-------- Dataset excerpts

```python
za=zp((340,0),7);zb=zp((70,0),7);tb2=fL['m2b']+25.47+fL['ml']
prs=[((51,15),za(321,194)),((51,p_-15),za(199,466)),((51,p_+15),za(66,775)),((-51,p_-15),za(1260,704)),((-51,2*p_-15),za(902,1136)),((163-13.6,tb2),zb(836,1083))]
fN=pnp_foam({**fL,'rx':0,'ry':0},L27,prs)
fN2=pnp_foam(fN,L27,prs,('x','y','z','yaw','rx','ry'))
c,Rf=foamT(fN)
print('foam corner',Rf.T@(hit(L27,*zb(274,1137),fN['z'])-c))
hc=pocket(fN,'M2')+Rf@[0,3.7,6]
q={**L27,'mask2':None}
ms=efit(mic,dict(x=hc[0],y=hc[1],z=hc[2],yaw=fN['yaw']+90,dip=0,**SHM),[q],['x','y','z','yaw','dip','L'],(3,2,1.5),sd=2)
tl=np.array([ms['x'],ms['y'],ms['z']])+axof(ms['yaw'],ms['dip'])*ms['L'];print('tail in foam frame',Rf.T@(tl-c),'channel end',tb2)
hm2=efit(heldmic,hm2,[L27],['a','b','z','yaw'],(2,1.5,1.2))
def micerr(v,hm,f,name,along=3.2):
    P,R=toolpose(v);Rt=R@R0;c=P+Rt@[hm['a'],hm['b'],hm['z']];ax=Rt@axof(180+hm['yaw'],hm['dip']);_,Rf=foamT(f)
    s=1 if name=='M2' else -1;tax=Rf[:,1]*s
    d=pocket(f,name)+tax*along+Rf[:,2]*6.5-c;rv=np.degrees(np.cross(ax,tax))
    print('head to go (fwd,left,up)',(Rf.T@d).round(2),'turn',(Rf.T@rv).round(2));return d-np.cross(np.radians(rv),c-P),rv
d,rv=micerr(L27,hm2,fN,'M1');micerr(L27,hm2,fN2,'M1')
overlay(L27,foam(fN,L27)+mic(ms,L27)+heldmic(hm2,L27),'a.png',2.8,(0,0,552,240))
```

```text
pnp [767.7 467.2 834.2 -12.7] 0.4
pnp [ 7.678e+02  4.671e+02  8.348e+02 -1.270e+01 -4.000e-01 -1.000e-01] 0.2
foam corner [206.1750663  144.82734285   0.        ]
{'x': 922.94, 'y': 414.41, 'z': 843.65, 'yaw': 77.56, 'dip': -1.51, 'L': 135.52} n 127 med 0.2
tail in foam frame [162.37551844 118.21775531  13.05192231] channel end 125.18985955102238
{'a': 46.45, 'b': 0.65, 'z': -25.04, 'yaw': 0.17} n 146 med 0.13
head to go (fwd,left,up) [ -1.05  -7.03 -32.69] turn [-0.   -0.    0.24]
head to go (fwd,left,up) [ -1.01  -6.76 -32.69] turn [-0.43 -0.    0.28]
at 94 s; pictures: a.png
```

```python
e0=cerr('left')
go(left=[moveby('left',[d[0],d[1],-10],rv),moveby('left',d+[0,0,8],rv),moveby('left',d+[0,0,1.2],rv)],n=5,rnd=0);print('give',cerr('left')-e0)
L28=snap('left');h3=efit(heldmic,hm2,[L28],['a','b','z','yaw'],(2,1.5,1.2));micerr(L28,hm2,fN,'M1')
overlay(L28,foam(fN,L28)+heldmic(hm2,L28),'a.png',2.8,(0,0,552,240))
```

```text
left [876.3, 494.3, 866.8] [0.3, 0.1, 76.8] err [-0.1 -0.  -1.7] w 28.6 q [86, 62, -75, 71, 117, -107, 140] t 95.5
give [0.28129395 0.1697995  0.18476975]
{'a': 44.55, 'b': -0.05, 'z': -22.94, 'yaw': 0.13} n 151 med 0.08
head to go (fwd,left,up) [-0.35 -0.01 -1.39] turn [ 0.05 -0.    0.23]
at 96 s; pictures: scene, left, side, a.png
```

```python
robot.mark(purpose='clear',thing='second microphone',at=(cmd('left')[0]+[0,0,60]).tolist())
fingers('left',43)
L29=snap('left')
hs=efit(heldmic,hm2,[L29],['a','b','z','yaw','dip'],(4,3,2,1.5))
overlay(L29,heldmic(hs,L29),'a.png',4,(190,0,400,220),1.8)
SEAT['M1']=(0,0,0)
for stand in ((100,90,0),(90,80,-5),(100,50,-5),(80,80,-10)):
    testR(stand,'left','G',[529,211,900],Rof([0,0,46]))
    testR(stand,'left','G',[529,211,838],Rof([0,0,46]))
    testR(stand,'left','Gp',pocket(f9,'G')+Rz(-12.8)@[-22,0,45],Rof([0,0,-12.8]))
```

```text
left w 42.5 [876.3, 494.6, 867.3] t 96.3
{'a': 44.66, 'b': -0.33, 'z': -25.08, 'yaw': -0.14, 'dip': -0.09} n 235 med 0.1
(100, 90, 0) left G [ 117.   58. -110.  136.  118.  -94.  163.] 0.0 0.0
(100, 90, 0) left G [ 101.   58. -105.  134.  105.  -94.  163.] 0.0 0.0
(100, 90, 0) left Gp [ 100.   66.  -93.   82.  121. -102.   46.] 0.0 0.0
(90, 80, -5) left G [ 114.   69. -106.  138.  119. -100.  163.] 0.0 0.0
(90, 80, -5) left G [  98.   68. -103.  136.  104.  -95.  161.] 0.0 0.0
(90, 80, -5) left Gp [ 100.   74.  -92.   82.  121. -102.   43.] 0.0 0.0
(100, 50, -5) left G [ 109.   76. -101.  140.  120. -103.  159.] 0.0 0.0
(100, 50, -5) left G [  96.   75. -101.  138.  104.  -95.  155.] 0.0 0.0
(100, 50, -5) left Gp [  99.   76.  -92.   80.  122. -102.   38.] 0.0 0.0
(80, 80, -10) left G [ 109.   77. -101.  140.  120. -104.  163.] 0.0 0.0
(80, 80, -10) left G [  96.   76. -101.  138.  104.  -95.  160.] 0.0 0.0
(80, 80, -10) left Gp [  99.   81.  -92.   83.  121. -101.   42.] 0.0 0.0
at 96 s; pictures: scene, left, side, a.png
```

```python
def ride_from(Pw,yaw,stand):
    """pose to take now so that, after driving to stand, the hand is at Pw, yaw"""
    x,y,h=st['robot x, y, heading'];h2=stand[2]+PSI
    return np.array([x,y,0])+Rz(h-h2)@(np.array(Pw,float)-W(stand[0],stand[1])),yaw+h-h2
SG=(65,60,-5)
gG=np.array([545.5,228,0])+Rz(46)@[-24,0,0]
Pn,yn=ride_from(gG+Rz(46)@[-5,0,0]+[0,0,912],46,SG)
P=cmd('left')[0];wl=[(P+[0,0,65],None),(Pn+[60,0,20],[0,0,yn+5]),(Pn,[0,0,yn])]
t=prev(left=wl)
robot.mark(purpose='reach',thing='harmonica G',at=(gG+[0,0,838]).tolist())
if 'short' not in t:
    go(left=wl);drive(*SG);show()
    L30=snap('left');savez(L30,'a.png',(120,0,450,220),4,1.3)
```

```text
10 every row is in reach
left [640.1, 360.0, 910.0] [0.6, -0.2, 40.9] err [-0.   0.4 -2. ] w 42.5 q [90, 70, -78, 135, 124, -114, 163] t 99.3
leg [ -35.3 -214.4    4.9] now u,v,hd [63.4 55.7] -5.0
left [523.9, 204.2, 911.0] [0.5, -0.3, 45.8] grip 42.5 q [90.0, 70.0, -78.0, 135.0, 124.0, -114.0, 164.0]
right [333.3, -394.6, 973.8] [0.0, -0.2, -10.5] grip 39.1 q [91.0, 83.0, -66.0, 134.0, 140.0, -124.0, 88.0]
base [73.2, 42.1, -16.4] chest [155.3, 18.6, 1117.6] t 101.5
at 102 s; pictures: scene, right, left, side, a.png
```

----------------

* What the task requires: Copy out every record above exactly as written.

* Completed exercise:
```python
za=zp((340,0),7);zb=zp((70,0),7);tb2=fL['m2b']+25.47+fL['ml']
prs=[((51,15),za(321,194)),((51,p_-15),za(199,466)),((51,p_+15),za(66,775)),((-51,p_-15),za(1260,704)),((-51,2*p_-15),za(902,1136)),((163-13.6,tb2),zb(836,1083))]
fN=pnp_foam({**fL,'rx':0,'ry':0},L27,prs)
fN2=pnp_foam(fN,L27,prs,('x','y','z','yaw','rx','ry'))
c,Rf=foamT(fN)
print('foam corner',Rf.T@(hit(L27,*zb(274,1137),fN['z'])-c))
hc=pocket(fN,'M2')+Rf@[0,3.7,6]
q={**L27,'mask2':None}
ms=efit(mic,dict(x=hc[0],y=hc[1],z=hc[2],yaw=fN['yaw']+90,dip=0,**SHM),[q],['x','y','z','yaw','dip','L'],(3,2,1.5),sd=2)
tl=np.array([ms['x'],ms['y'],ms['z']])+axof(ms['yaw'],ms['dip'])*ms['L'];print('tail in foam frame',Rf.T@(tl-c),'channel end',tb2)
hm2=efit(heldmic,hm2,[L27],['a','b','z','yaw'],(2,1.5,1.2))
def micerr(v,hm,f,name,along=3.2):
    P,R=toolpose(v);Rt=R@R0;c=P+Rt@[hm['a'],hm['b'],hm['z']];ax=Rt@axof(180+hm['yaw'],hm['dip']);_,Rf=foamT(f)
    s=1 if name=='M2' else -1;tax=Rf[:,1]*s
    d=pocket(f,name)+tax*along+Rf[:,2]*6.5-c;rv=np.degrees(np.cross(ax,tax))
    print('head to go (fwd,left,up)',(Rf.T@d).round(2),'turn',(Rf.T@rv).round(2));return d-np.cross(np.radians(rv),c-P),rv
d,rv=micerr(L27,hm2,fN,'M1');micerr(L27,hm2,fN2,'M1')
overlay(L27,foam(fN,L27)+mic(ms,L27)+heldmic(hm2,L27),'a.png',2.8,(0,0,552,240))
```

```text
pnp [767.7 467.2 834.2 -12.7] 0.4
pnp [ 7.678e+02  4.671e+02  8.348e+02 -1.270e+01 -4.000e-01 -1.000e-01] 0.2
foam corner [206.1750663  144.82734285   0.        ]
{'x': 922.94, 'y': 414.41, 'z': 843.65, 'yaw': 77.56, 'dip': -1.51, 'L': 135.52} n 127 med 0.2
tail in foam frame [162.37551844 118.21775531  13.05192231] channel end 125.18985955102238
{'a': 46.45, 'b': 0.65, 'z': -25.04, 'yaw': 0.17} n 146 med 0.13
head to go (fwd,left,up) [ -1.05  -7.03 -32.69] turn [-0.   -0.    0.24]
head to go (fwd,left,up) [ -1.01  -6.76 -32.69] turn [-0.43 -0.    0.28]
at 94 s; pictures: a.png
```

```python
e0=cerr('left')
go(left=[moveby('left',[d[0],d[1],-10],rv),moveby('left',d+[0,0,8],rv),moveby('left',d+[0,0,1.2],rv)],n=5,rnd=0);print('give',cerr('left')-e0)
L28=snap('left');h3=efit(heldmic,hm2,[L28],['a','b','z','yaw'],(2,1.5,1.2));micerr(L28,hm2,fN,'M1')
overlay(L28,foam(fN,L28)+heldmic(hm2,L28),'a.png',2.8,(0,0,552,240))
```

```text
left [876.3, 494.3, 866.8] [0.3, 0.1, 76.8] err [-0.1 -0.  -1.7] w 28.6 q [86, 62, -75, 71, 117, -107, 140] t 95.5
give [0.28129395 0.1697995  0.18476975]
{'a': 44.55, 'b': -0.05, 'z': -22.94, 'yaw': 0.13} n 151 med 0.08
head to go (fwd,left,up) [-0.35 -0.01 -1.39] turn [ 0.05 -0.    0.23]
at 96 s; pictures: scene, left, side, a.png
```

```python
robot.mark(purpose='clear',thing='second microphone',at=(cmd('left')[0]+[0,0,60]).tolist())
fingers('left',43)
L29=snap('left')
hs=efit(heldmic,hm2,[L29],['a','b','z','yaw','dip'],(4,3,2,1.5))
overlay(L29,heldmic(hs,L29),'a.png',4,(190,0,400,220),1.8)
SEAT['M1']=(0,0,0)
for stand in ((100,90,0),(90,80,-5),(100,50,-5),(80,80,-10)):
    testR(stand,'left','G',[529,211,900],Rof([0,0,46]))
    testR(stand,'left','G',[529,211,838],Rof([0,0,46]))
    testR(stand,'left','Gp',pocket(f9,'G')+Rz(-12.8)@[-22,0,45],Rof([0,0,-12.8]))
```

```text
left w 42.5 [876.3, 494.6, 867.3] t 96.3
{'a': 44.66, 'b': -0.33, 'z': -25.08, 'yaw': -0.14, 'dip': -0.09} n 235 med 0.1
(100, 90, 0) left G [ 117.   58. -110.  136.  118.  -94.  163.] 0.0 0.0
(100, 90, 0) left G [ 101.   58. -105.  134.  105.  -94.  163.] 0.0 0.0
(100, 90, 0) left Gp [ 100.   66.  -93.   82.  121. -102.   46.] 0.0 0.0
(90, 80, -5) left G [ 114.   69. -106.  138.  119. -100.  163.] 0.0 0.0
(90, 80, -5) left G [  98.   68. -103.  136.  104.  -95.  161.] 0.0 0.0
(90, 80, -5) left Gp [ 100.   74.  -92.   82.  121. -102.   43.] 0.0 0.0
(100, 50, -5) left G [ 109.   76. -101.  140.  120. -103.  159.] 0.0 0.0
(100, 50, -5) left G [  96.   75. -101.  138.  104.  -95.  155.] 0.0 0.0
(100, 50, -5) left Gp [  99.   76.  -92.   80.  122. -102.   38.] 0.0 0.0
(80, 80, -10) left G [ 109.   77. -101.  140.  120. -104.  163.] 0.0 0.0
(80, 80, -10) left G [  96.   76. -101.  138.  104.  -95.  160.] 0.0 0.0
(80, 80, -10) left Gp [  99.   81.  -92.   83.  121. -101.   42.] 0.0 0.0
at 96 s; pictures: scene, left, side, a.png
```

```python
def ride_from(Pw,yaw,stand):
    """pose to take now so that, after driving to stand, the hand is at Pw, yaw"""
    x,y,h=st['robot x, y, heading'];h2=stand[2]+PSI
    return np.array([x,y,0])+Rz(h-h2)@(np.array(Pw,float)-W(stand[0],stand[1])),yaw+h-h2
SG=(65,60,-5)
gG=np.array([545.5,228,0])+Rz(46)@[-24,0,0]
Pn,yn=ride_from(gG+Rz(46)@[-5,0,0]+[0,0,912],46,SG)
P=cmd('left')[0];wl=[(P+[0,0,65],None),(Pn+[60,0,20],[0,0,yn+5]),(Pn,[0,0,yn])]
t=prev(left=wl)
robot.mark(purpose='reach',thing='harmonica G',at=(gG+[0,0,838]).tolist())
if 'short' not in t:
    go(left=wl);drive(*SG);show()
    L30=snap('left');savez(L30,'a.png',(120,0,450,220),4,1.3)
```

```text
10 every row is in reach
left [640.1, 360.0, 910.0] [0.6, -0.2, 40.9] err [-0.   0.4 -2. ] w 42.5 q [90, 70, -78, 135, 124, -114, 163] t 99.3
leg [ -35.3 -214.4    4.9] now u,v,hd [63.4 55.7] -5.0
left [523.9, 204.2, 911.0] [0.5, -0.3, 45.8] grip 42.5 q [90.0, 70.0, -78.0, 135.0, 124.0, -114.0, 164.0]
right [333.3, -394.6, 973.8] [0.0, -0.2, -10.5] grip 39.1 q [91.0, 83.0, -66.0, 134.0, 140.0, -124.0, 88.0]
base [73.2, 42.1, -16.4] chest [155.3, 18.6, 1117.6] t 101.5
at 102 s; pictures: scene, right, left, side, a.png
```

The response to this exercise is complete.